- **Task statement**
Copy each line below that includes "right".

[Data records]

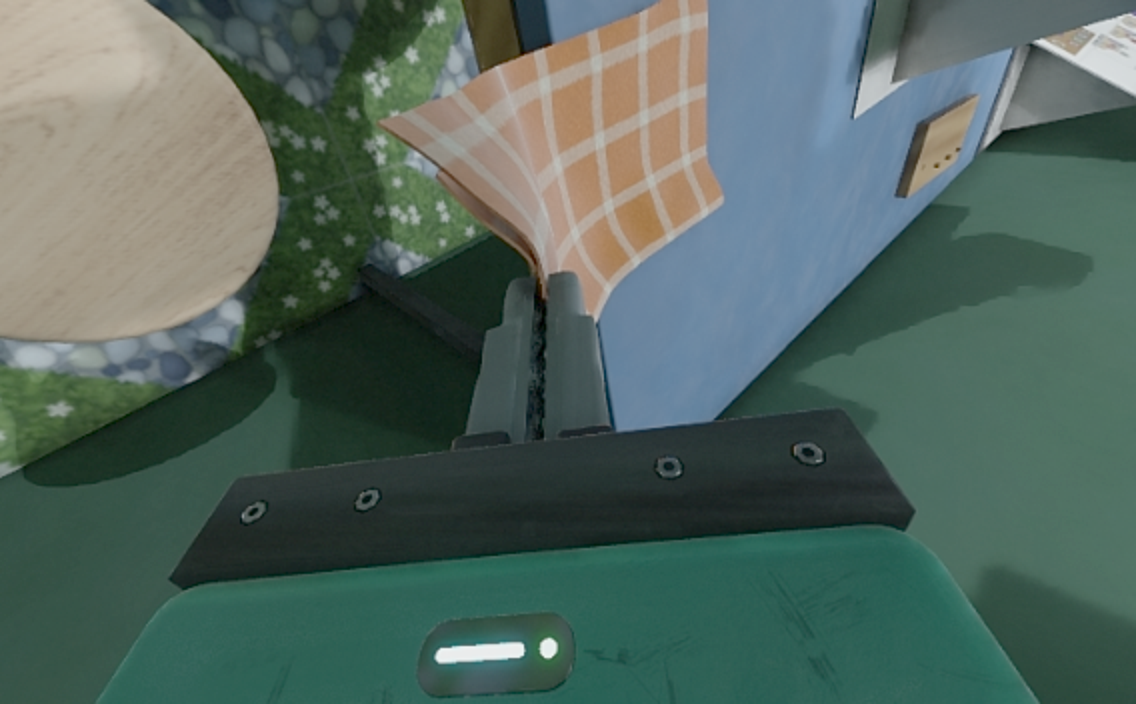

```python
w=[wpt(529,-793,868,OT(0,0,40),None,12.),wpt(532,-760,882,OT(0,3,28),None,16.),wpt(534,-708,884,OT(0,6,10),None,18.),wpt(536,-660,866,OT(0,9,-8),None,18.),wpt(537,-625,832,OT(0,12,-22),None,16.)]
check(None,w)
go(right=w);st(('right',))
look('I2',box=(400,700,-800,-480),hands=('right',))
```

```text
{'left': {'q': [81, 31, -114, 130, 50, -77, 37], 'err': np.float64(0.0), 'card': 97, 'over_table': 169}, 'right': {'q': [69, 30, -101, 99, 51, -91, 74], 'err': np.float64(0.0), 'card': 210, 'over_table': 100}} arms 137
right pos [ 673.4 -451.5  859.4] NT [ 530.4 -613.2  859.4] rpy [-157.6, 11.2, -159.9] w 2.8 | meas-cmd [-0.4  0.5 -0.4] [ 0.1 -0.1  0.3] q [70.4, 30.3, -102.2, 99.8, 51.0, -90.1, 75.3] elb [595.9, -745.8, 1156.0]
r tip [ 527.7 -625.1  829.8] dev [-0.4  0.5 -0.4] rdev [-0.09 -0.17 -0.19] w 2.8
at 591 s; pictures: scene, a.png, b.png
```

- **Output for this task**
go(right=w);st(('right',))
look('I2',box=(400,700,-800,-480),hands=('right',))
{'left': {'q': [81, 31, -114, 130, 50, -77, 37], 'err': np.float64(0.0), 'card': 97, 'over_table': 169}, 'right': {'q': [69, 30, -101, 99, 51, -91, 74], 'err': np.float64(0.0), 'card': 210, 'over_table': 100}} arms 137
right pos [ 673.4 -451.5  859.4] NT [ 530.4 -613.2  859.4] rpy [-157.6, 11.2, -159.9] w 2.8 | meas-cmd [-0.4  0.5 -0.4] [ 0.1 -0.1  0.3] q [70.4, 30.3, -102.2, 99.8, 51.0, -90.1, 75.3] elb [595.9, -745.8, 1156.0]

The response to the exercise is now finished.